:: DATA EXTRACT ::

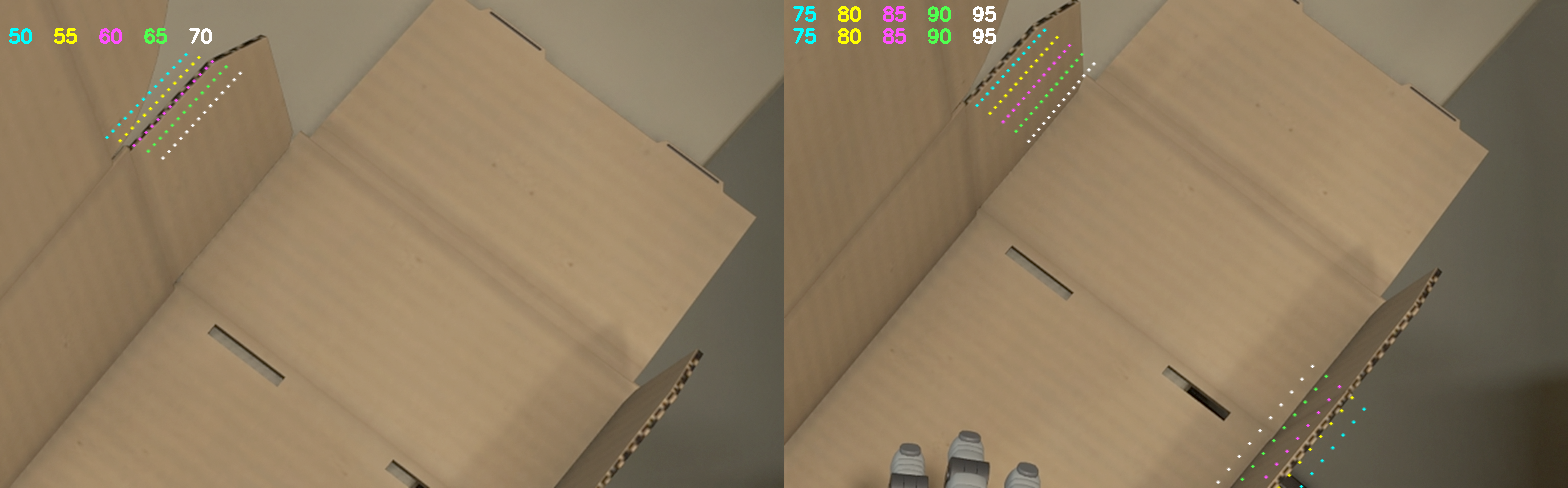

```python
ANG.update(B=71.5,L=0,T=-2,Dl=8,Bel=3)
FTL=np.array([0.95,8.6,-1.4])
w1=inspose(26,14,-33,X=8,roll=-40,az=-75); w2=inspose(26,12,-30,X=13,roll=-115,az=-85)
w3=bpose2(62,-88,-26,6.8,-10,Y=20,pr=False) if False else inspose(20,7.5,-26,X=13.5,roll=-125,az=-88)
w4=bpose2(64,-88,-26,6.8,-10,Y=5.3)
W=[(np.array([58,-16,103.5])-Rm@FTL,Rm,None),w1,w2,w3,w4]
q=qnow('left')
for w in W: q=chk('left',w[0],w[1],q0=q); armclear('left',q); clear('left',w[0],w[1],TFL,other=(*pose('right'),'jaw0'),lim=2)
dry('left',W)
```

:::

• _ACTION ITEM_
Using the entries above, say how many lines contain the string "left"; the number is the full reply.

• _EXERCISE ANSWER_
3